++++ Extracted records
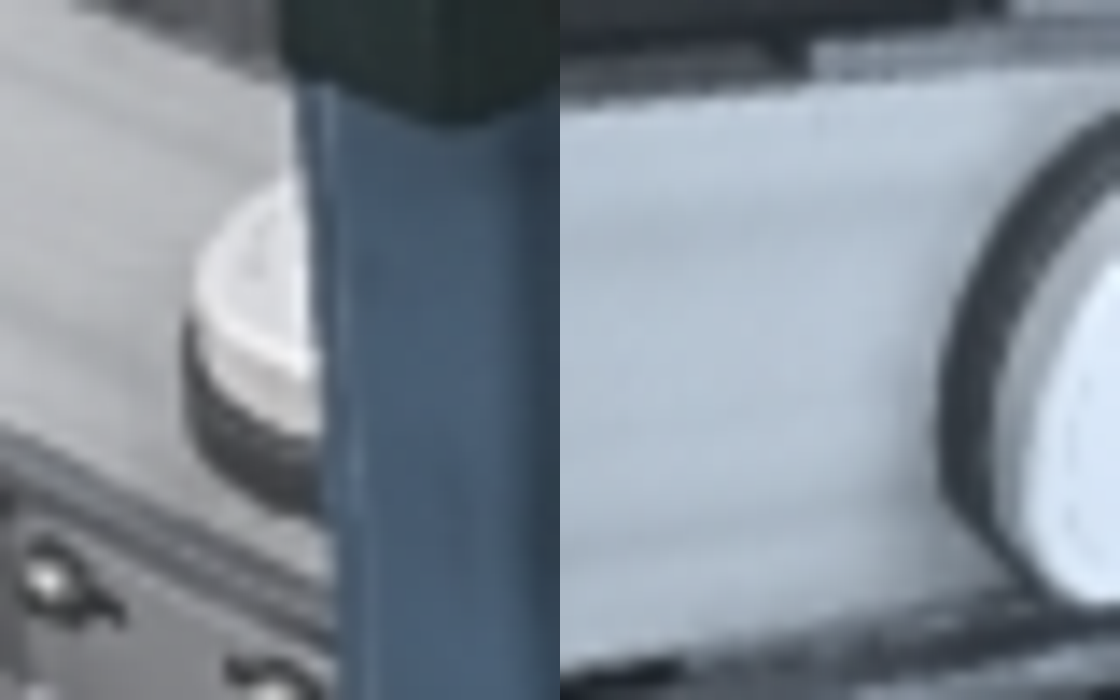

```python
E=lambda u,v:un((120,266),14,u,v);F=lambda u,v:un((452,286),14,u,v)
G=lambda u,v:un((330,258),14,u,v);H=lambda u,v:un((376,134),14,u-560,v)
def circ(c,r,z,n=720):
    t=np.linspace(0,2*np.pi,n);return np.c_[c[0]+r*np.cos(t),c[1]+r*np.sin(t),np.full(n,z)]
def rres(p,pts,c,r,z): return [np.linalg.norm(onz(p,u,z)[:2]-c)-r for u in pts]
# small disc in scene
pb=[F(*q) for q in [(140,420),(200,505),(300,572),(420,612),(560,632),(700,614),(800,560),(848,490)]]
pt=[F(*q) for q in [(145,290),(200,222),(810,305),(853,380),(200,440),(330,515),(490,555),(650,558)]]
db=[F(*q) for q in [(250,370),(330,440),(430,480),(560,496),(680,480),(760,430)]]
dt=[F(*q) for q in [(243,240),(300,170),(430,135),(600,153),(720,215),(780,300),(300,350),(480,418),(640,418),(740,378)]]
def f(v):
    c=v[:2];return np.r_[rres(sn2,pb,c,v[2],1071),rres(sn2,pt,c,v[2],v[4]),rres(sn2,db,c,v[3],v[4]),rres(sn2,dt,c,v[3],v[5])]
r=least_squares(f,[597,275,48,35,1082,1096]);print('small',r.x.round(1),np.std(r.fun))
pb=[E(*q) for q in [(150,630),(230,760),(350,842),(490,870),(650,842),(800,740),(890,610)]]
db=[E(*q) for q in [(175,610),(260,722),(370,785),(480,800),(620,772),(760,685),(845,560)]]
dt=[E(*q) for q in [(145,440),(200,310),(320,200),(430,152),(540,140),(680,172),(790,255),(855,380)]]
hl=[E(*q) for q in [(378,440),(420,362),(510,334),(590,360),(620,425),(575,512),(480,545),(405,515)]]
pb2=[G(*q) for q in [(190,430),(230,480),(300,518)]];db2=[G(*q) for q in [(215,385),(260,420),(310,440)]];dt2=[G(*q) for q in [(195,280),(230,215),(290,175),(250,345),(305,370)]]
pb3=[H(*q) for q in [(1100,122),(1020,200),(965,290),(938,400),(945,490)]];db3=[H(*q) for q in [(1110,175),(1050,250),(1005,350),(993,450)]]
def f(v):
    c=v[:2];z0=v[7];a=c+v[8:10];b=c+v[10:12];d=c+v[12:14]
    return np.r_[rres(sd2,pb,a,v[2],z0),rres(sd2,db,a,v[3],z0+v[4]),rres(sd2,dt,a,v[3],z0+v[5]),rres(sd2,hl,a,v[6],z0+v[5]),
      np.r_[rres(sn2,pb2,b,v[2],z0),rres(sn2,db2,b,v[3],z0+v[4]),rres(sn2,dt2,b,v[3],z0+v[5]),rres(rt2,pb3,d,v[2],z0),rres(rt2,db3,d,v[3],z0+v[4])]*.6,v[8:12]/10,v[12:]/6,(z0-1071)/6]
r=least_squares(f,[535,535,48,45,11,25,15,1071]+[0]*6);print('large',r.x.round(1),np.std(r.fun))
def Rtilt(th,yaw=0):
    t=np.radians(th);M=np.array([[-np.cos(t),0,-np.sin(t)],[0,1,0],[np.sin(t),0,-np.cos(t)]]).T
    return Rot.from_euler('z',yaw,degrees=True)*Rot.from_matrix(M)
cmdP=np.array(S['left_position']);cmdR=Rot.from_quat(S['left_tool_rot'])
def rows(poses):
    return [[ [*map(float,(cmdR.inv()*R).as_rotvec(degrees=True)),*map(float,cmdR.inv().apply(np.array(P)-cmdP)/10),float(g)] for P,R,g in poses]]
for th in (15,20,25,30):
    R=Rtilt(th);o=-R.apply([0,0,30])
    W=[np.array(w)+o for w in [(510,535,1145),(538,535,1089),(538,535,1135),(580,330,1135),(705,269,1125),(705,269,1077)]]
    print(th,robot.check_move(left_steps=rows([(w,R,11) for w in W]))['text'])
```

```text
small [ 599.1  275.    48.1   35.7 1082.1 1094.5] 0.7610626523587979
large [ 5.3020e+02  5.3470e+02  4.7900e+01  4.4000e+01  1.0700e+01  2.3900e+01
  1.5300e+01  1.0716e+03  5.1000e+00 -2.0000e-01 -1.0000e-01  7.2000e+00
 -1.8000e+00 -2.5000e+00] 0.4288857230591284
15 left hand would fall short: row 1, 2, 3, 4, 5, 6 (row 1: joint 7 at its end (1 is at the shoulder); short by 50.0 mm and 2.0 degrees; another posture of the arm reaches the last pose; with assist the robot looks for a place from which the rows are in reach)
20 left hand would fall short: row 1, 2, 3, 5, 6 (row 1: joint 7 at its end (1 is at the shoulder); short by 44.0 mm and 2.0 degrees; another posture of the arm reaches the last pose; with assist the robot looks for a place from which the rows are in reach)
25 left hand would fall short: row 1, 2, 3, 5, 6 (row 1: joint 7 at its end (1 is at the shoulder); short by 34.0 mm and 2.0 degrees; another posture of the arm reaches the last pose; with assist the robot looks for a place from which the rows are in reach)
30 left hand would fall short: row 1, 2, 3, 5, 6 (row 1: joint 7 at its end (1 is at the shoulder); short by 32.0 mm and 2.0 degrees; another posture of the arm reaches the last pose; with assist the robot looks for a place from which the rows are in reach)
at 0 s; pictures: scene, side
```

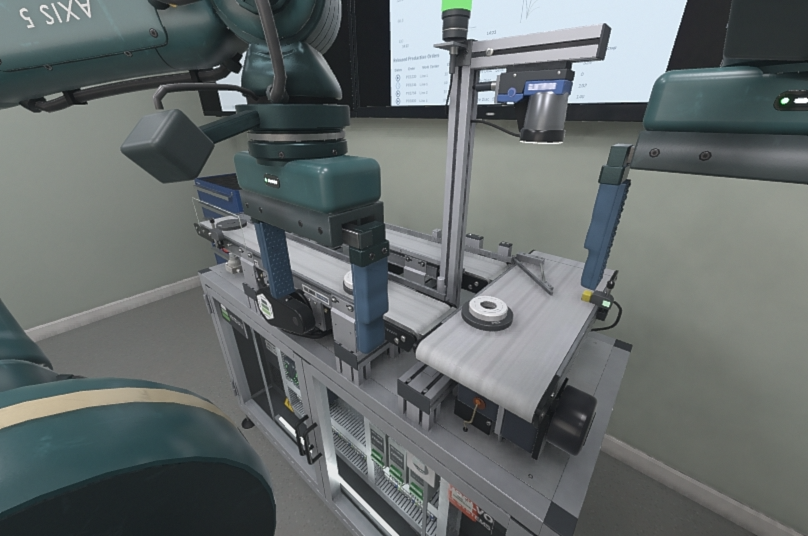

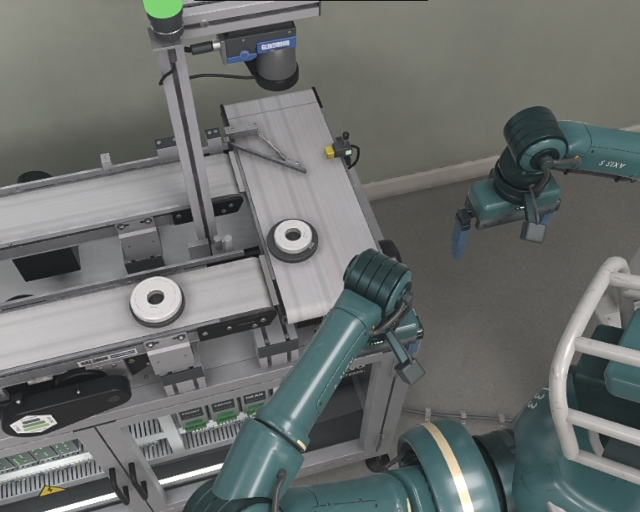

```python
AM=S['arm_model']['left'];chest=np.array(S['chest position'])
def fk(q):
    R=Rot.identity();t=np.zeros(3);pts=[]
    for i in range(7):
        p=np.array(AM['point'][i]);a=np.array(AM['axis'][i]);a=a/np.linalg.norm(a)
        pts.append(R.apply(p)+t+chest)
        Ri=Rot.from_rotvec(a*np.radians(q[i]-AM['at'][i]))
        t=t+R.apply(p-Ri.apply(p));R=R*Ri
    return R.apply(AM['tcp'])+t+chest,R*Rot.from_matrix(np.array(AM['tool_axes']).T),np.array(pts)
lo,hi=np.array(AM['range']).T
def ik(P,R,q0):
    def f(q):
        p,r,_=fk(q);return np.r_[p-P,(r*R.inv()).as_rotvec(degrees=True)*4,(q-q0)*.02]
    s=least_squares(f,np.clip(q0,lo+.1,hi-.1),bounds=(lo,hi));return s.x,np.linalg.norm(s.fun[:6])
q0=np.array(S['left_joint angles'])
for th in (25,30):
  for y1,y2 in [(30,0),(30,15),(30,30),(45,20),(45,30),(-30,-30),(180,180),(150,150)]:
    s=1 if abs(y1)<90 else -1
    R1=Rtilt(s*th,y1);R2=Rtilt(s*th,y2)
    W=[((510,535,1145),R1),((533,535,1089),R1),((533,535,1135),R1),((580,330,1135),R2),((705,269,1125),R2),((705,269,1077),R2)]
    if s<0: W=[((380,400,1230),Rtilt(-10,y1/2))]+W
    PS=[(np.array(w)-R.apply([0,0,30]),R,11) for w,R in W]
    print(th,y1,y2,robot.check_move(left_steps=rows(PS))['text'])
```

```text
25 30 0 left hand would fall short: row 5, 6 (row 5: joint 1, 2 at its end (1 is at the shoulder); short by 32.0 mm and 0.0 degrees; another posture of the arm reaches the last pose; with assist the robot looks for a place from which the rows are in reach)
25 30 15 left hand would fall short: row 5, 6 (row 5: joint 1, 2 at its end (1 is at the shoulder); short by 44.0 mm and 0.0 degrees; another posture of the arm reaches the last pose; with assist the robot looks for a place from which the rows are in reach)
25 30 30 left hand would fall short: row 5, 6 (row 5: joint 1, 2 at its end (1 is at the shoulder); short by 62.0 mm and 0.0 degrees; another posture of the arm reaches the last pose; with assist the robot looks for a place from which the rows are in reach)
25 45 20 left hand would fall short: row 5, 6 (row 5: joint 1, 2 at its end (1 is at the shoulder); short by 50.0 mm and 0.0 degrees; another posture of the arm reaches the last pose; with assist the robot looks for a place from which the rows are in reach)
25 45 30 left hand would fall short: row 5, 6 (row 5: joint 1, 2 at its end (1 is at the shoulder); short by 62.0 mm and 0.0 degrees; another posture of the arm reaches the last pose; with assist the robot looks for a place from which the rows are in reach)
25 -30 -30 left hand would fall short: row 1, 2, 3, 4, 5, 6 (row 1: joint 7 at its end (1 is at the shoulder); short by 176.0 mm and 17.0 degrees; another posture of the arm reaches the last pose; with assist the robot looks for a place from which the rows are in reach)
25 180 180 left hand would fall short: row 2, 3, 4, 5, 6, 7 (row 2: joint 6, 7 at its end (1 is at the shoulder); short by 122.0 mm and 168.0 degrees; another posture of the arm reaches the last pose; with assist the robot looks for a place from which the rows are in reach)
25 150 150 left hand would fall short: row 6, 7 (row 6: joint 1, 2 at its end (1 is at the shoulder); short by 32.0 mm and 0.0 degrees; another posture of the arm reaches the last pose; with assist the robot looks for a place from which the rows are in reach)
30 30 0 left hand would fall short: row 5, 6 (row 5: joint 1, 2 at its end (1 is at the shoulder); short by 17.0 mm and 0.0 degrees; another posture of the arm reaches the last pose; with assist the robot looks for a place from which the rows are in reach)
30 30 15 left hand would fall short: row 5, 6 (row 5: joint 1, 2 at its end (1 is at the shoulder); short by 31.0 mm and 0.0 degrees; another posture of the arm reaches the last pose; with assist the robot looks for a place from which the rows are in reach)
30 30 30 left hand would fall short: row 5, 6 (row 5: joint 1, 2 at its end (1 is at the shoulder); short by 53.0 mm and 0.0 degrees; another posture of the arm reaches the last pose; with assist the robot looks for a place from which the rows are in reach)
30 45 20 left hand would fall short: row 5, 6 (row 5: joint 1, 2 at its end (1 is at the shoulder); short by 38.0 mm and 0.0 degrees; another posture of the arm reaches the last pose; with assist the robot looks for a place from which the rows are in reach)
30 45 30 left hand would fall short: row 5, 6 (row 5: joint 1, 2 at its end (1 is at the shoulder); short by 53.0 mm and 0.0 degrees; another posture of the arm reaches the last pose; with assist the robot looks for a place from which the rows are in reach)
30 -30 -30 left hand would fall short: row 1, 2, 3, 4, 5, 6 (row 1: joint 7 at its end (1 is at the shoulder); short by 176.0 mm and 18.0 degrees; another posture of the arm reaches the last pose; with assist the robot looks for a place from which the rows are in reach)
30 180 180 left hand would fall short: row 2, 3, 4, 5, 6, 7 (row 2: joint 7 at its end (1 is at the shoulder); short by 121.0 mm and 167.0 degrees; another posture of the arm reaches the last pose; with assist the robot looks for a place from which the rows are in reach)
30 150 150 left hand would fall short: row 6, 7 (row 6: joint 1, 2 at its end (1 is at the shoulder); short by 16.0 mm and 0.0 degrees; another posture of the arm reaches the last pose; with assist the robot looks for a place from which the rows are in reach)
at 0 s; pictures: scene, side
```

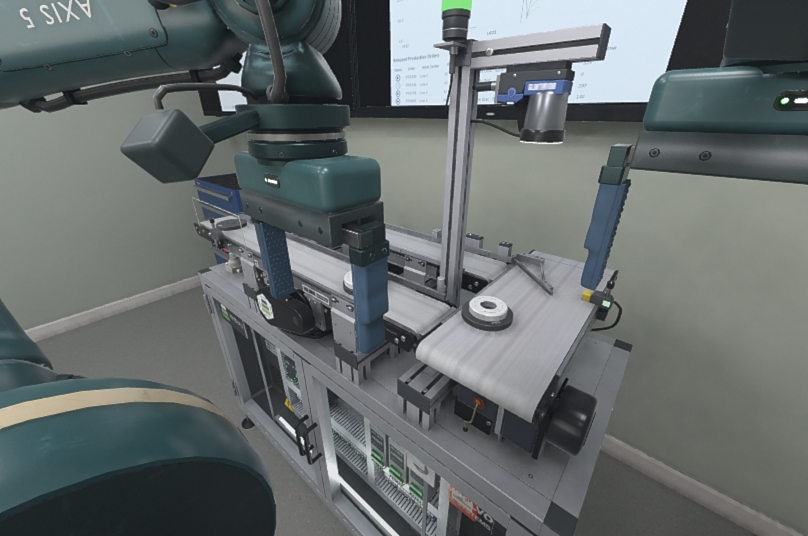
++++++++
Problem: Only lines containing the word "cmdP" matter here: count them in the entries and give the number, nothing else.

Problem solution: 2